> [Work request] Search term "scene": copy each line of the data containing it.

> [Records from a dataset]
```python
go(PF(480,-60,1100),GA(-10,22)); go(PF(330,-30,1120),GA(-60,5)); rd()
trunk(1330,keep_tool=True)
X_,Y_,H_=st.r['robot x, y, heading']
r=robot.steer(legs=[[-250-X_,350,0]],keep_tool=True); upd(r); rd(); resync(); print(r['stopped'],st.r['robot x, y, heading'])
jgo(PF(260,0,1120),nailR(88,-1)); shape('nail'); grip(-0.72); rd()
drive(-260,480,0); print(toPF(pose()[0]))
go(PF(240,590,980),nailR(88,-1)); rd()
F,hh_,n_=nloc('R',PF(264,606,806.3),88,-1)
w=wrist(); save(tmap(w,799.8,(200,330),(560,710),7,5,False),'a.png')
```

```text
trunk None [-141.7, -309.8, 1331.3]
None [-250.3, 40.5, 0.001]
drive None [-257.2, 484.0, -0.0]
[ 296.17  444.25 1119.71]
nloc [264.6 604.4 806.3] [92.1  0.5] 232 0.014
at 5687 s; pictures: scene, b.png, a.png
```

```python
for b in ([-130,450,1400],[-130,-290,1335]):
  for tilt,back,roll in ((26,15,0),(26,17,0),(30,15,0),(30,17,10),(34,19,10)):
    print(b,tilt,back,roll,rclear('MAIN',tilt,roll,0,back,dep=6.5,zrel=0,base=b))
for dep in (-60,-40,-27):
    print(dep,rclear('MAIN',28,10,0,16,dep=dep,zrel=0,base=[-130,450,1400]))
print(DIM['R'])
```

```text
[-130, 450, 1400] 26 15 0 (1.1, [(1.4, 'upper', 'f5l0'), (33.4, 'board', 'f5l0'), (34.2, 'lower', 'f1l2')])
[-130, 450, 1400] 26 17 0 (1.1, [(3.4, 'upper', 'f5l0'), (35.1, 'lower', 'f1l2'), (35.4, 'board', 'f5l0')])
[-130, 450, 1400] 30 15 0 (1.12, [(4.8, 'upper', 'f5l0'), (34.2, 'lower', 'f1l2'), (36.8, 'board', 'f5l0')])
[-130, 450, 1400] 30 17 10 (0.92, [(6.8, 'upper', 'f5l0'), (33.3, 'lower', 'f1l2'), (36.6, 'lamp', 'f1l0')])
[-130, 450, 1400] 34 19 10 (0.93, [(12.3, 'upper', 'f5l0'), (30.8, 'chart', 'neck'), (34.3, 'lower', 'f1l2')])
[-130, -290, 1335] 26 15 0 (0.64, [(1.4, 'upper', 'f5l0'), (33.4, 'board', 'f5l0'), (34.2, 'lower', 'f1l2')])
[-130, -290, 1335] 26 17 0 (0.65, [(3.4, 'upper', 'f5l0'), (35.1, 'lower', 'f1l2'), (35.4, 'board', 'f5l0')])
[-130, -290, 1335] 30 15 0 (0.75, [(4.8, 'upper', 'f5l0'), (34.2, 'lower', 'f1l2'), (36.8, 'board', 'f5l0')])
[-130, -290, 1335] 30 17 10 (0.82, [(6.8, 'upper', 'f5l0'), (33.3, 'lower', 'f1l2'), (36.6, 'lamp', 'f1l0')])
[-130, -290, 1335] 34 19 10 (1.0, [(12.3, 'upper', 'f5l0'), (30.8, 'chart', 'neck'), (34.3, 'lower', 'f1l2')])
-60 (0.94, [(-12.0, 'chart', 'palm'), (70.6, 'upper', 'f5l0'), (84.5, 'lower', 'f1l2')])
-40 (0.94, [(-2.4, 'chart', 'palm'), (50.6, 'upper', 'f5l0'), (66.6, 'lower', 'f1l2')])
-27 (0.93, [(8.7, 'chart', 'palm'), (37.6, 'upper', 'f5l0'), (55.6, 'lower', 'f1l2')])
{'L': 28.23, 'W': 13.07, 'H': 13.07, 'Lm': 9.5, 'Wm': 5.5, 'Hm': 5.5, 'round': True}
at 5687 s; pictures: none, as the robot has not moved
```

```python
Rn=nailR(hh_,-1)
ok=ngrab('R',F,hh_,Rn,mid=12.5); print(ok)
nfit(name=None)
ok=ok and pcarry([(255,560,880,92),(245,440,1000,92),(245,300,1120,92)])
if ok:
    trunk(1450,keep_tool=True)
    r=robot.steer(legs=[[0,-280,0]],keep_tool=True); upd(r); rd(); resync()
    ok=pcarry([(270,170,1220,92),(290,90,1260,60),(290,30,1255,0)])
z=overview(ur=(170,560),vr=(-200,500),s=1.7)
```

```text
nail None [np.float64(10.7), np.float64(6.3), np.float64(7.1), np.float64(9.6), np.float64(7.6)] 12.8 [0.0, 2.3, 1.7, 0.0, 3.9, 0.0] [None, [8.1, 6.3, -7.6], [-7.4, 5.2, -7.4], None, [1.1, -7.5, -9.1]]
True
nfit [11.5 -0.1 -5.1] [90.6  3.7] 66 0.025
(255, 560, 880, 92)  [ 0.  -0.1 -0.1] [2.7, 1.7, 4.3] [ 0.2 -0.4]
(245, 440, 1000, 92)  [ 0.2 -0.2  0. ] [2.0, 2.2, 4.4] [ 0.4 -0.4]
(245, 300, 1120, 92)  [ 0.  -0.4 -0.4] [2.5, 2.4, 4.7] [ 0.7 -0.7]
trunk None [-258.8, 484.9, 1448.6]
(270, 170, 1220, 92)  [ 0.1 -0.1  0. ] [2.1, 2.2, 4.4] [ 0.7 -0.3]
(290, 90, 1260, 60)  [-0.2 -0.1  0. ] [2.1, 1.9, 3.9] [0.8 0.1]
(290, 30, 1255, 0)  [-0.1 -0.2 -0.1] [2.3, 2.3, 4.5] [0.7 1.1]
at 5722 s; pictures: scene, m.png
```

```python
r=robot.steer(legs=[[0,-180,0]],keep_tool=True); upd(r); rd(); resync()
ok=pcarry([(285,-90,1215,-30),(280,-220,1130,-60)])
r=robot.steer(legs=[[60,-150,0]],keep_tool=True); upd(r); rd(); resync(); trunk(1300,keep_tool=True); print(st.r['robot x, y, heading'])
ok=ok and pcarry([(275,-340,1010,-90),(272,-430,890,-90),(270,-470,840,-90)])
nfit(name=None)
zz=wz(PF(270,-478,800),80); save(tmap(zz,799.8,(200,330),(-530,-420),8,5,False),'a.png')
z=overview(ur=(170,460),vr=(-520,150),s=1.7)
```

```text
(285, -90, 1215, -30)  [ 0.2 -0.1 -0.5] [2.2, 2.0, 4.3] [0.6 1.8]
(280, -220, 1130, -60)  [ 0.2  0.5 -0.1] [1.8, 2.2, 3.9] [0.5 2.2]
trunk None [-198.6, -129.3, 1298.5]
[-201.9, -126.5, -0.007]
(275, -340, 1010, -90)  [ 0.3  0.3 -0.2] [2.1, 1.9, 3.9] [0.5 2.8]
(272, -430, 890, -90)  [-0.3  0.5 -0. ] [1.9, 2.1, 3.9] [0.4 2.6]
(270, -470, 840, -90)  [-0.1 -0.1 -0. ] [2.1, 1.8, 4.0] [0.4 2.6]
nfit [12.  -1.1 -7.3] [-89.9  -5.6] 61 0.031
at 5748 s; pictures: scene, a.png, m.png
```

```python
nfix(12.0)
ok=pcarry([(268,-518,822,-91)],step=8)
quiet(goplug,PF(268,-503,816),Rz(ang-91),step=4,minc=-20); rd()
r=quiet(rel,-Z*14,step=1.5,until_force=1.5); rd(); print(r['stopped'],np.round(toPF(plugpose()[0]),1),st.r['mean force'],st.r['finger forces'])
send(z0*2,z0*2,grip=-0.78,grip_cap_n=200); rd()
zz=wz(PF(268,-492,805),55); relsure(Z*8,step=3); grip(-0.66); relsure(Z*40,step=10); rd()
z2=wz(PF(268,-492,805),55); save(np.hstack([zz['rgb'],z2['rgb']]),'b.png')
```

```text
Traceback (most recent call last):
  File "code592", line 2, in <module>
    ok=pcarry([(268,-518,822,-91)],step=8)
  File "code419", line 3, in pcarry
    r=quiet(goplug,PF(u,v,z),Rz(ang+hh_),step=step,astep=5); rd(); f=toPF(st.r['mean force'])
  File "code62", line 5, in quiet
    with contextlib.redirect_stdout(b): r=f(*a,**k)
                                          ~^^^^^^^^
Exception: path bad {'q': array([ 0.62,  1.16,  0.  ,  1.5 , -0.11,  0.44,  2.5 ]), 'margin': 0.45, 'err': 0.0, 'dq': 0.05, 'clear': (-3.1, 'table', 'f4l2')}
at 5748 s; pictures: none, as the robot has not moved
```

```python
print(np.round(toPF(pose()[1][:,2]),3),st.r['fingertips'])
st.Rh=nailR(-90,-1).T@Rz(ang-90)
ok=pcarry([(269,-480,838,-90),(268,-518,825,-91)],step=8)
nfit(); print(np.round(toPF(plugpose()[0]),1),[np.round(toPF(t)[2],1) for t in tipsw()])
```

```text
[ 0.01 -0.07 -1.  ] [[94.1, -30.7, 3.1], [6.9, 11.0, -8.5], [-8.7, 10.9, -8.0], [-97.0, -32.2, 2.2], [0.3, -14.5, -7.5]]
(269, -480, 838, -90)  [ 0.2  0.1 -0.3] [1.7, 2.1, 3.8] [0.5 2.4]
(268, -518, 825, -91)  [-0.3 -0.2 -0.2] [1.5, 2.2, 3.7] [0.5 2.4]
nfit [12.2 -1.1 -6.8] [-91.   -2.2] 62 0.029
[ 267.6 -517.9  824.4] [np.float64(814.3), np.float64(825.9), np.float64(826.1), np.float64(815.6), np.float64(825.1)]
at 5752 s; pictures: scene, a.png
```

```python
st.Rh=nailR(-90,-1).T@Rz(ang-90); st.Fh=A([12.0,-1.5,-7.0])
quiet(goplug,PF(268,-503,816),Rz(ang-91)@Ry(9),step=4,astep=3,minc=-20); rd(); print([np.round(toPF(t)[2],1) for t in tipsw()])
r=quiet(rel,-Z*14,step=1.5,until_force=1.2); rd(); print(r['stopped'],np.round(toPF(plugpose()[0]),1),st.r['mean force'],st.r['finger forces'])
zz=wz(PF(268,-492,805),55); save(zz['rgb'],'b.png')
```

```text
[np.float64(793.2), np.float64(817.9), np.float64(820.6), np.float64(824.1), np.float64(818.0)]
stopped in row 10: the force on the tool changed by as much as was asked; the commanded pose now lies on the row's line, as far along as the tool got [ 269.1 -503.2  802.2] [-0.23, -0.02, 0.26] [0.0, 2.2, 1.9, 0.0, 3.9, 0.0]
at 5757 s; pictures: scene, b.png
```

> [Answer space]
at 5687 s; pictures: scene, b.png, a.png
at 5722 s; pictures: scene, m.png
at 5748 s; pictures: scene, a.png, m.png
at 5752 s; pictures: scene, a.png
at 5757 s; pictures: scene, b.png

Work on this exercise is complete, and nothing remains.